“Y tú, oh hijo de hombre, tómate una cuchilla afilada, agarra una navaja barbera y pásatela por la cabeza y la barba. Después agarra una balanza y haz porciones” (Ez. 5:1).
Para finalizar su mensaje, el profeta tendría que ser rapado. Él mismo tenía que raparse la cabeza y quitarse la barba. Esto no se podía hacer sin infligirse unos cuantos cortes, pues habría tenido una barba espesa y no era fácil acceder a todos los lugares difíciles donde no podía ver. Estaba demacrado por no haber comido y ahora, calvo. ¡Tendría la apariencia de un espectro! Pero eso no era nada en comparación con sufrir la vergüenza pública de violar su profesión de sacerdote. Pues, no les era permitido a los sacerdotes afeitarse de este modo (Lev. 21:5). Se estaba profanando. El hecho de raparse estaba asociado con un duelo profundo, como la pérdida de un familiar, o una derrota notable en la batalla. A veces se rapaba a una persona a quien se quería humillar. Todo esto lo habrían comprendido los espectadores con la dramatización de Ezequiel. Su profeta se había hecho vil.
¿Y qué del pueblo? El pelo que se había cortado lo tenía que dividir en tres partes para representar el destino de la población de Jerusalén. ¡Israel iba a ser rapado!

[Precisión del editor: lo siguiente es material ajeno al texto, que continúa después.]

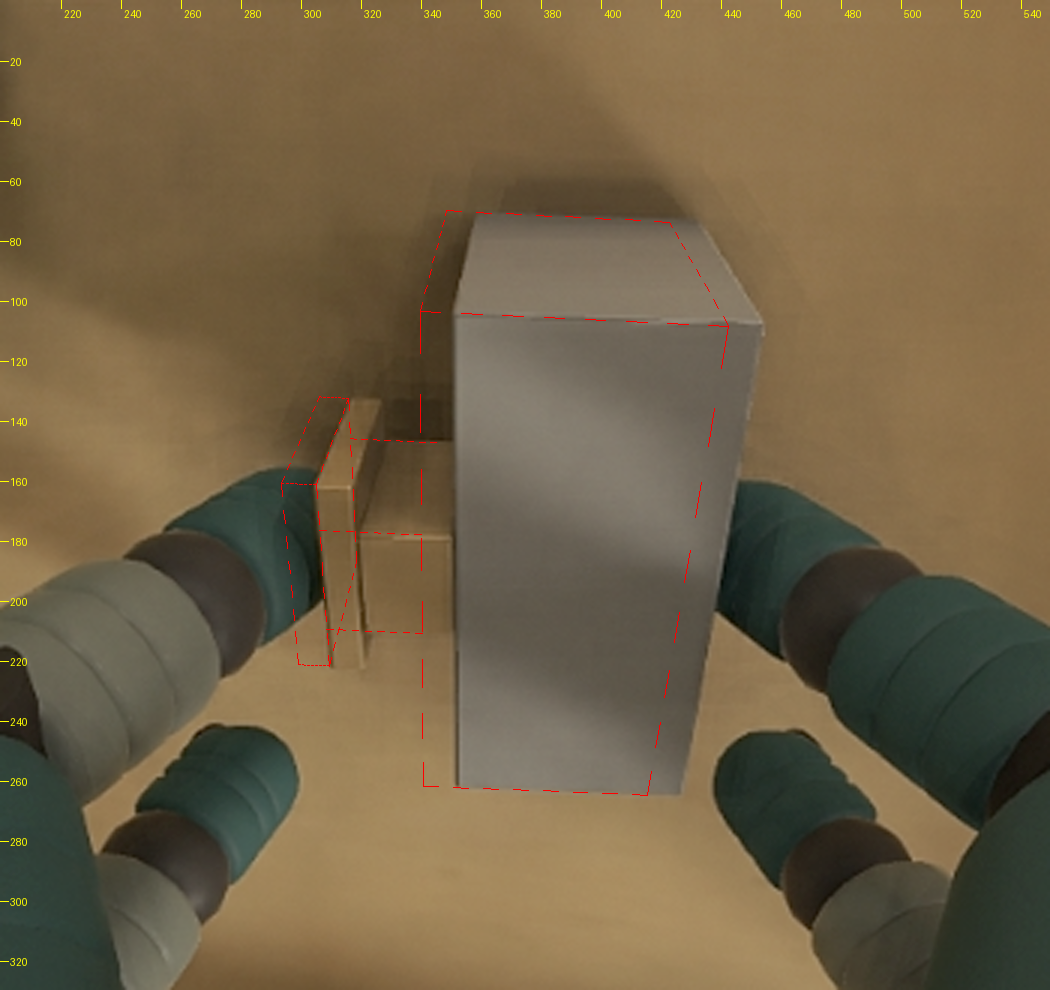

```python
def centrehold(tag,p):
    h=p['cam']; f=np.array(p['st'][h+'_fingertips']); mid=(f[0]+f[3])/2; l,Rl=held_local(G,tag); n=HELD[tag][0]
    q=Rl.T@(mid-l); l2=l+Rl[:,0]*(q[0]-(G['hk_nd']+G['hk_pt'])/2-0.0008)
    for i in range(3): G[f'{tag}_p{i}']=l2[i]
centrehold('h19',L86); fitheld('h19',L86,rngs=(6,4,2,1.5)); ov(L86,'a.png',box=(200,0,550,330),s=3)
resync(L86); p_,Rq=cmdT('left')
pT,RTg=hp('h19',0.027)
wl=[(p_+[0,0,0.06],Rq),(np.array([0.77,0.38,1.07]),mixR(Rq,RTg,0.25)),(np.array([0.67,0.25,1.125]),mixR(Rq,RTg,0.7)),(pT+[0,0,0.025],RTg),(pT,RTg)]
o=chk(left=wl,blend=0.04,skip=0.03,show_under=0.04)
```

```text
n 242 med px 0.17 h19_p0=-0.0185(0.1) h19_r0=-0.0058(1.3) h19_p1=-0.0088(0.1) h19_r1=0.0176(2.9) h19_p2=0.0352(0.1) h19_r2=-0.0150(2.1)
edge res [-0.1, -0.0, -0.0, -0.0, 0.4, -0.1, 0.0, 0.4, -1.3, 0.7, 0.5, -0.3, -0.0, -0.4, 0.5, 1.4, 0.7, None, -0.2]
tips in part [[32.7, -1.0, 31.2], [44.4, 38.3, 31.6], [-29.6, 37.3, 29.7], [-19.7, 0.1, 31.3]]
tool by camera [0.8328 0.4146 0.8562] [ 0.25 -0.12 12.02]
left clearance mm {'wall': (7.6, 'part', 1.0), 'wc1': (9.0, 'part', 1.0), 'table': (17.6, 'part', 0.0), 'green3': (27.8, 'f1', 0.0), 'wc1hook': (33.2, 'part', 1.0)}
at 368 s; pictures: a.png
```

De los tres montones de pelo Dios dice: “Un tercio los quemarás a fuego en medio de la ciudad cuando termine el asedio, un tercio lo sacudirás con la espada en torno a la ciudad, y un tercio lo esparcirás al viento, porque desenvainaré la espada tras ellos” (5:2). La tercera parte de la población morirían en el incendio de la ciudad al final del asedio. Habrían sobrevivido el hambre y la pestilencia solo para morir quemados. Otro tercio se escaparía de la ciudad para ser perseguidos y matados a filo de espada. Su audiencia habría pensado que por lo menos una tercera parte de la población sobreviviría. Pero no. El tercio restante sería esparcido entre las naciones. Todo esto Ezequiel tuvo que dramatizar delante de su audiencia con gestos y el uso de la espada que le había servido para cortar el pelo. Abriría la puerta de su casa, donde representaba las escenas, y lanzaría el último manojo de pelo al viento donde sería llevado y desaparecería para siempre.

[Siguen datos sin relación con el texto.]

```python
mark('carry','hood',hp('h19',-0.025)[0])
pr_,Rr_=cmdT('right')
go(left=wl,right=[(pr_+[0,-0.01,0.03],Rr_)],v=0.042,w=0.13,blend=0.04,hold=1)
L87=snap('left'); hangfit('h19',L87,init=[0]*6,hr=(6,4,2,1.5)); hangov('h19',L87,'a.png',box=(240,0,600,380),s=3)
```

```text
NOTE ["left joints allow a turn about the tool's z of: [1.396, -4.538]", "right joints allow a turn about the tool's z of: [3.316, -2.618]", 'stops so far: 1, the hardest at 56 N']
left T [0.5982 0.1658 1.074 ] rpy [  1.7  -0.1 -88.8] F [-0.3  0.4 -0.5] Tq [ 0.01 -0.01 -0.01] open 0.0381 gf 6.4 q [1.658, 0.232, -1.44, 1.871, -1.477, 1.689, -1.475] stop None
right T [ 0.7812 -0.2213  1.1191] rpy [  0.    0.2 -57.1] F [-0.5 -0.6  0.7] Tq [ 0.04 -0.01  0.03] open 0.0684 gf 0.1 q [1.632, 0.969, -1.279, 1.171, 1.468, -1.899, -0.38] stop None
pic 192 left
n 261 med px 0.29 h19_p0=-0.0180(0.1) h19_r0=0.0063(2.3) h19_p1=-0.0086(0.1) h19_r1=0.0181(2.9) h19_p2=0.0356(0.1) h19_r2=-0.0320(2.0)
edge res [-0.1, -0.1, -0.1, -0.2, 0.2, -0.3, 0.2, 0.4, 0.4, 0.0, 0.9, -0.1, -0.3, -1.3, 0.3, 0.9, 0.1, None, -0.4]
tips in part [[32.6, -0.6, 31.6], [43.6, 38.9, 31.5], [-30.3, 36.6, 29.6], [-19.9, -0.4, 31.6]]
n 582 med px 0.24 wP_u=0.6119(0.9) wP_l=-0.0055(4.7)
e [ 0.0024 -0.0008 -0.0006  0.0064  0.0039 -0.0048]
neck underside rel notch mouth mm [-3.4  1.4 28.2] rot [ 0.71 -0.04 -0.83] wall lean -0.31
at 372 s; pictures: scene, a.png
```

El colofón sería recoger los pocos pelos que quedaban uno por uno, ¡y arrojarlos al fuego! (5:4). Esta sería la suerte de los habitantes de Jerusalén que no fueron llevados al exilio. La actuación tenía que haber dejado al profeta exhausto, y a la multitud que le observaba, indignante, confundida, desesperanzada. Luego con un gesto Ezequiel indicaba que iba a hablar. Después de más de un año sin poder hablar iba a abrir la boca para dar un mensaje de parte de Dios. A esto llegaremos, pero no sin antes citar la explicación que Dios dio en estos momentos de estupefacción: “¡Esta es Jerusalem! La puse en el centro de los pueblos, rodeada de naciones, pero se rebeló contra mis leyes…Te juzgaré a la vista de las naciones, a causa de todas tus abominaciones, haré contigo lo que nunca hice, ni volveré a hacer cosa semejante” (5:5-9). La paciencia de Dios esperó muchos años, pero al final su ira se desató. “Horrenda cosa es caer en manos del Dios vivo”. Incurrir la ira de Dios es cosa que queremos evitar a todo coste.